Сверкает и грохочет в памяти эта линия, и за лиловеющими кустарниками в
зыбких мхах снова проступили партизанские тропы. Как пулеметной очередью,
снова прошита память
войной. * *
* ...Третьего декабря
у него был день рождения, и он шифром записал в свой потрепанный, в черных
корочках, блокнот: "Двадцать два года - это не тот возраст, которым может
гордиться командир партизанского отряда, поэтому день 3 декабря я держу в
строгой тайне - неровен час, "детский сад" узнает и поднимет писк. Хотелось
бы быть лет на десять постарше, и поплотнее, и ростом повыше, может быть, и
не таким гигантом, как Батька, но в этом роде... В прошлом году в этот день мы
шли в наступление под Наро-Фоминском. Что-то будет через
год?". Эти строчки были написаны в декабре 1942
года в прифронтовой полосе, поздно вечером на привале, под глухой и
невеселый шум зимнего леса. Автор их - молодой латышский коммунист,
командир партизанского отряда. Настоящее при рождении данное ему имя
известно немногим. Здесь, в отряде, все называют его Дадзис. По-русски это значит "репейник", и это второе имя кое в чем вполне соответствует характеру
командира. За год войны он испытал и радость побед и горечь поражений.
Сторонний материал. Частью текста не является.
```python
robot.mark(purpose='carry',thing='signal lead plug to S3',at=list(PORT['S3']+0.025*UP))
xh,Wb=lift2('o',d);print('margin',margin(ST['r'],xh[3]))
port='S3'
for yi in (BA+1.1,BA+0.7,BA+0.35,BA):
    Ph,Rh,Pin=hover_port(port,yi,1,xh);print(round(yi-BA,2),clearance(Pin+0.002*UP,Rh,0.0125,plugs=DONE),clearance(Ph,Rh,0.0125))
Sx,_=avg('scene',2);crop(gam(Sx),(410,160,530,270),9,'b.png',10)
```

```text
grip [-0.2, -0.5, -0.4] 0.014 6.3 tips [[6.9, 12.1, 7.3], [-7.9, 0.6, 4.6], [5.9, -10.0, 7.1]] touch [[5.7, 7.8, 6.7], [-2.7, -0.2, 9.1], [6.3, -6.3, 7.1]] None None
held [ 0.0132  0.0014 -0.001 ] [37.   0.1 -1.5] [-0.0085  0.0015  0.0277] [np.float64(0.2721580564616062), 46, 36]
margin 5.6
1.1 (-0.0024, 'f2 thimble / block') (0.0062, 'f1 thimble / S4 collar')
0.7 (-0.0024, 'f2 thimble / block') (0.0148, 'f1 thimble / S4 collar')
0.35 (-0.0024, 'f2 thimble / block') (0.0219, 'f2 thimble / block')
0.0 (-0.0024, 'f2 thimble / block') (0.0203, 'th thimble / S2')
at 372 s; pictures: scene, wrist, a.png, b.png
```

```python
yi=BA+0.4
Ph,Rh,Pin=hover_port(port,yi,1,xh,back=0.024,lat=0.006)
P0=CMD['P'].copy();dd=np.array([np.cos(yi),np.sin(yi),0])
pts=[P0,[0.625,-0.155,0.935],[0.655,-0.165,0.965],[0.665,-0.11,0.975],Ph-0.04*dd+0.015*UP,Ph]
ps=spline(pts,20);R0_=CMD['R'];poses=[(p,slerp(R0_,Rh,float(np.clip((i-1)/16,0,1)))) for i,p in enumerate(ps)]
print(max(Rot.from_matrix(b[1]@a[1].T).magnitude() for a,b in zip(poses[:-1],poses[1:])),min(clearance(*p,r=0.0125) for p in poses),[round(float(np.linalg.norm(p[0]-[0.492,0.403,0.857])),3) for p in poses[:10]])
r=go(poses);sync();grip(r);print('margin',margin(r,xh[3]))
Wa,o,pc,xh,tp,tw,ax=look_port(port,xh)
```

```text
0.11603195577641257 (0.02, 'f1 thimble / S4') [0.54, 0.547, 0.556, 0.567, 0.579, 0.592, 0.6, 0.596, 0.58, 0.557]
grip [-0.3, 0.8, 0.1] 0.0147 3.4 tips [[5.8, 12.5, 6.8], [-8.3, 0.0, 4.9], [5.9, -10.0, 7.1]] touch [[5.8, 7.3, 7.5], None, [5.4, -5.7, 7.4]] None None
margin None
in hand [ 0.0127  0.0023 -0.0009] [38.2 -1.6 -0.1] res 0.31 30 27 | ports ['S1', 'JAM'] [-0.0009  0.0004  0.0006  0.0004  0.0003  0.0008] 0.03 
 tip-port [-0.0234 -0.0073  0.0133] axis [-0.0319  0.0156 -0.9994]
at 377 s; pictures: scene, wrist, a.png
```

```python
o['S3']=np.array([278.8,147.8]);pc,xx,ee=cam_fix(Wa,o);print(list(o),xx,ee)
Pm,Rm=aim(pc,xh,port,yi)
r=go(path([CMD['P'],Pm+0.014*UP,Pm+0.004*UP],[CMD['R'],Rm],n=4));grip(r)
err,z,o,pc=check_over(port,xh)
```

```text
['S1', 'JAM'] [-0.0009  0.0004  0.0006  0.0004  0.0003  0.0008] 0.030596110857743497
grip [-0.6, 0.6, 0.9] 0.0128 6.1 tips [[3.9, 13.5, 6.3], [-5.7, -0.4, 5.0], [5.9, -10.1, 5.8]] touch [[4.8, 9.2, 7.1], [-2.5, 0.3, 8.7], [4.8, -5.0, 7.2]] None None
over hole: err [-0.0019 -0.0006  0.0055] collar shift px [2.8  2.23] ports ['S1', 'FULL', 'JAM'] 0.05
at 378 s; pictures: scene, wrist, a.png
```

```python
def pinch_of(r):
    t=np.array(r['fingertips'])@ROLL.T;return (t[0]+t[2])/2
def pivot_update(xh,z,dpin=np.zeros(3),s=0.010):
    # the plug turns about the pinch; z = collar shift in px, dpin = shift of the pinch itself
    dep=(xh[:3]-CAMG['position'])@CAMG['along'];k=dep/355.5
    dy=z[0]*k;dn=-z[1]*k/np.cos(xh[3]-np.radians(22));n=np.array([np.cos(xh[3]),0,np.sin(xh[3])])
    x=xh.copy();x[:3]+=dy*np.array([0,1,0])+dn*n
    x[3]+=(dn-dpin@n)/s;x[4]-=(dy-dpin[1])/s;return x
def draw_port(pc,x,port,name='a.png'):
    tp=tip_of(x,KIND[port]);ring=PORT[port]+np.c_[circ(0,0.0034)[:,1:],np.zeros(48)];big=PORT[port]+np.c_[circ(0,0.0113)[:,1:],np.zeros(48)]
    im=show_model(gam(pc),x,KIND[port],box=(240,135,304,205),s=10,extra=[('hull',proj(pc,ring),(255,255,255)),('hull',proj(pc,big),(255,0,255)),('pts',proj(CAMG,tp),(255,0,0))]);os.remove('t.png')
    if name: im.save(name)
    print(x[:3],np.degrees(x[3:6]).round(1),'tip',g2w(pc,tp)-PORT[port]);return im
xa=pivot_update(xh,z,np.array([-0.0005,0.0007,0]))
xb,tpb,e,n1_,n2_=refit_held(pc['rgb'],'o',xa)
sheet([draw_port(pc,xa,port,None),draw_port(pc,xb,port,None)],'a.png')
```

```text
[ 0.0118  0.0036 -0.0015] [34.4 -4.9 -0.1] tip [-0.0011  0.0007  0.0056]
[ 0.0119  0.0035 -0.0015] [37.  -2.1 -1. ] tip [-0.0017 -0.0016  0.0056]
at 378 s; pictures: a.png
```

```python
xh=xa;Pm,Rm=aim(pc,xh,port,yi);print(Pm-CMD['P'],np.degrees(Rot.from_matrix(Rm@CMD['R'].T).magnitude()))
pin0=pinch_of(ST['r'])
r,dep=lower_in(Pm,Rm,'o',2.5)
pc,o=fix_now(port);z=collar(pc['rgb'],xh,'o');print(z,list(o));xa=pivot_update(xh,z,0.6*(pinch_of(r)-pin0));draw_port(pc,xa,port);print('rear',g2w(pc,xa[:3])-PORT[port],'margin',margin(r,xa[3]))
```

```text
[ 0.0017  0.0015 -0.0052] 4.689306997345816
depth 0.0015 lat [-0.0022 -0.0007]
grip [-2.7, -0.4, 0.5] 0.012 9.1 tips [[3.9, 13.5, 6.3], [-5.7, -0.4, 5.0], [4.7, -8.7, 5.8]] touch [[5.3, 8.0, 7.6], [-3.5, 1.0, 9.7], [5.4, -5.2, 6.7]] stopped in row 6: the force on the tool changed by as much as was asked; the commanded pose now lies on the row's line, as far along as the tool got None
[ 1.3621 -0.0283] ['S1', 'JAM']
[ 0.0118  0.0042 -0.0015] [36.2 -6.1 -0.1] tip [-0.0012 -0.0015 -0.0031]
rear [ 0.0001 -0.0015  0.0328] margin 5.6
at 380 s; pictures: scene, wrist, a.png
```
Позади - первый и в общем не вполне удавшийся партизанский поход в
сторону Латвии. Но и неудача неудаче рознь: тот поход никак нельзя
считать безрезультатным. Отряду не удалось пробить брешь в плотной стене
фашистского наступления, но врагу был нанесен существенный ущерб. Главное
же - Дадзиса и его товарищей тот первый поход сделал
бойцами. ...Потом были курсы по
усовершенствованию нелегких партизанских профессий, и вот дана команда!
Форма одежды - зимняя, с собой взять парашютные сумки и - на
Ленинградский вокзал. Их провожает Эрнст Америк, старый многоопытный
подпольщик. Он конспиративен, немногословен, в Бологом он сходит, пожелав
ребятам перебраться через фронт с крепкой шкурой - что может быть дороже,
приятнее, лучше такого пожелания от видавшего виды
подпольщика? Андерсон - это было партизанское
имя Иманта Судмалиса - указывает конечную точку маршрута - в районе
Себежа и Освейн, у границы Латвии и Белоруссии. Маршрут принимается без
возражений. На Иманта Судмалиса можно положиться: в начале войны он
воевал в одном соединении с белорусскими партизанами, лес ему известен, и
характер Иманта тоже известен. Во вражеский тыл Имант привел группу
комсомольских работников, в большинстве - девушек. Девушки очень молоды,
им по 18-19 лет, это их группу теперь и называют в партизанском отряде
"детским садом", и, пока можно, всячески облегчают им трудности перехода.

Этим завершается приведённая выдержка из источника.